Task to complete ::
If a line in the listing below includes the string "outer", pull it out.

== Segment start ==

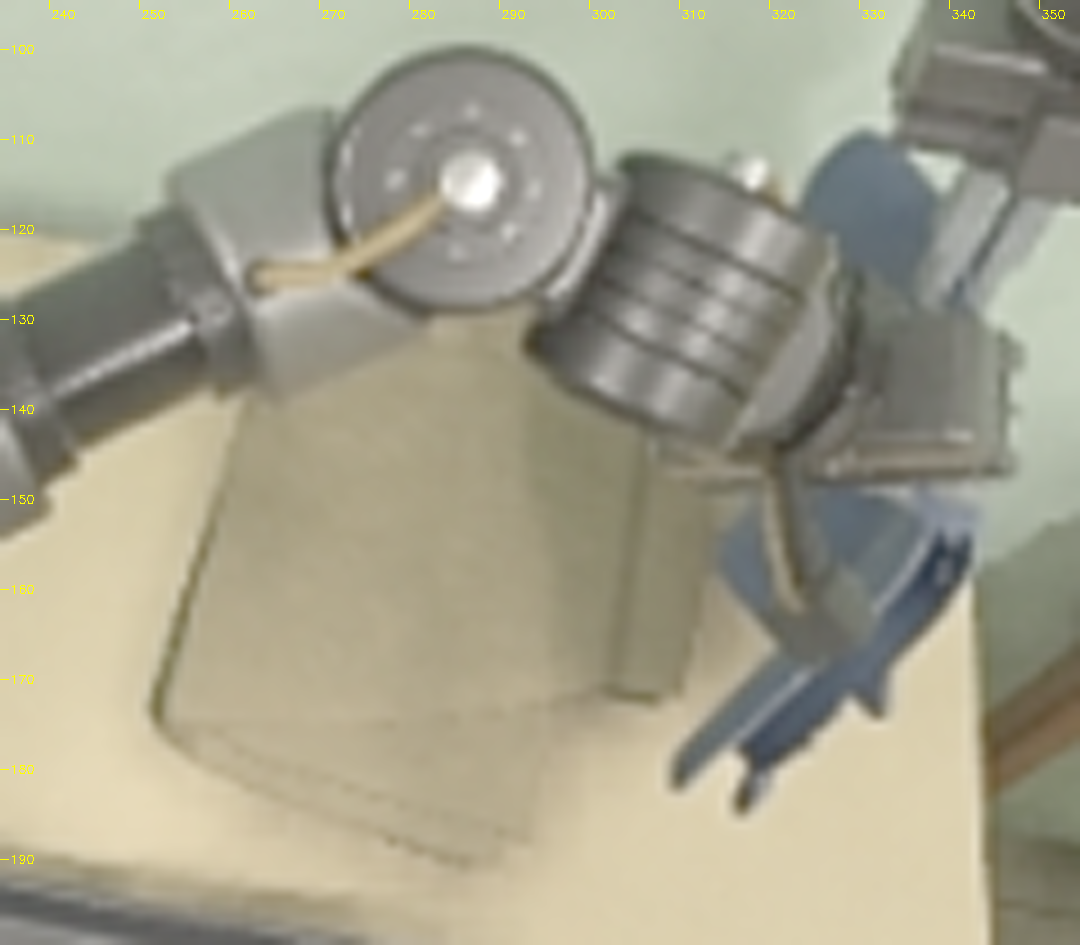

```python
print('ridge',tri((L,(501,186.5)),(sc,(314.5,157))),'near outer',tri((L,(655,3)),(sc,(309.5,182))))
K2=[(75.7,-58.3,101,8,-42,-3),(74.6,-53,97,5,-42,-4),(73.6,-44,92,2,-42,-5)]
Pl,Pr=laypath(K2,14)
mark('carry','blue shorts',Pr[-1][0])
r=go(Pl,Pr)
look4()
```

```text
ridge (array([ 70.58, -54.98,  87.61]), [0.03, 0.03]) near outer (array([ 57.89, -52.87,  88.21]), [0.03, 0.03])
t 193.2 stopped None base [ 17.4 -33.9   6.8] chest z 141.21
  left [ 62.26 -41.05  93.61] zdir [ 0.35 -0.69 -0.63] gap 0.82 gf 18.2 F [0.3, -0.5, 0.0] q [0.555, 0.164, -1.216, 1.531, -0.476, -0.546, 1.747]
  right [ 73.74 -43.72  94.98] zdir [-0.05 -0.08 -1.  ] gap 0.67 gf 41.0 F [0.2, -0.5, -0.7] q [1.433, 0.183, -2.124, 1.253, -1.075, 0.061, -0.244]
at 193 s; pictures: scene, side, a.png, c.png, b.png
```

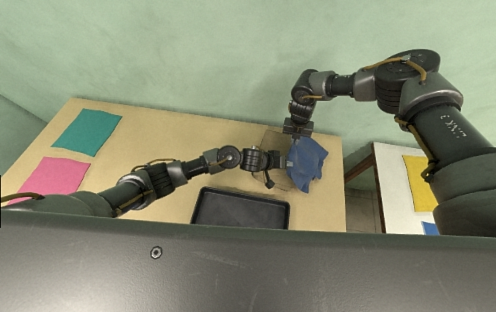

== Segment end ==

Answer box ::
print('ridge',tri((L,(501,186.5)),(sc,(314.5,157))),'near outer',tri((L,(655,3)),(sc,(309.5,182))))
ridge (array([ 70.58, -54.98,  87.61]), [0.03, 0.03]) near outer (array([ 57.89, -52.87,  88.21]), [0.03, 0.03])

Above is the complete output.